Cholesterol depletion induces transcriptional changes during skeletal muscle differentiation
1 Instituto de Ciências Biomédicas, Universidade Federal do Rio de Janeiro, Rio de Janeiro, Brazil
2 Fundação Oswaldo Cruz, Rio de Janeiro, Brazil
3 Departamento de Ciências do Mar, Unifesp Baixada Santista, São Paulo, Brazil
4 Instituto de Biologia, Universidade Federal do Rio de Janeiro, Rio de Janeiro, Brazil
BMC Genomics 2014, 15:544 doi:10.1186/1471-2164-15-544Published: 30 June 2014
Myoblasts undergo major changes in their plasma membrane during the initial steps of skeletal muscle differentiation, including major alterations in the distribution of cholesterol. Cholesterol is involved in crucial membrane functions, such as fluidity, and permeability, and in the organization of specialized membrane microdomains (or lipid rafts). We have previously shown that alterations in cholesterol levels in myoblasts induce changes in proliferation and differentiation, which involves activation of Wnt/beta-catenin signaling pathway. In this study we used methyl-β-cyclodextrin (MbCD) to extract cholesterol from the membrane of chick skeletal muscle cells grown in culture. Using Ion Torrent-based sequencing, we compared the transcriptome of untreated and MbCD treated cells. Our aim was to define the genes that are expressed in these two conditions and relate their expression to cellular functions.

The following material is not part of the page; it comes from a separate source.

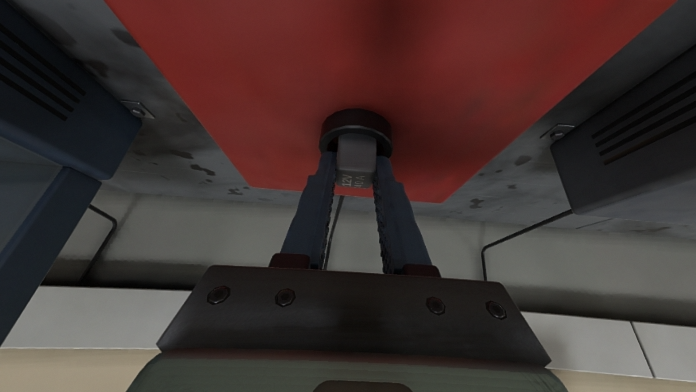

Over 5.7 million sequences were obtained, representing 671.38 Mb of information. mRNA transcriptome profiling of myogenic cells after cholesterol depletion revealed alterations in transcripts involved in the regulation of apoptosis, focal adhesion, phagosome, tight junction, cell cycle, lysosome, adherens junctions, gap junctions, p53 signaling pathway, endocytosis, autophagy and actin cytoskeleton. Lim domain only protein 7 mRNA was found to be the highest up-regulated feature after cholesterol depletion.
This is the first study on the effects of membrane cholesterol depletion in mRNA expression in myogenic cells. Our data shows that alterations in the availability of plasma membrane cholesterol lead to transcriptional changes in myogenic cells. The knowledge of the genes involved in the cellular response to cholesterol depletion could contribute to our understanding of skeletal muscle differentiation.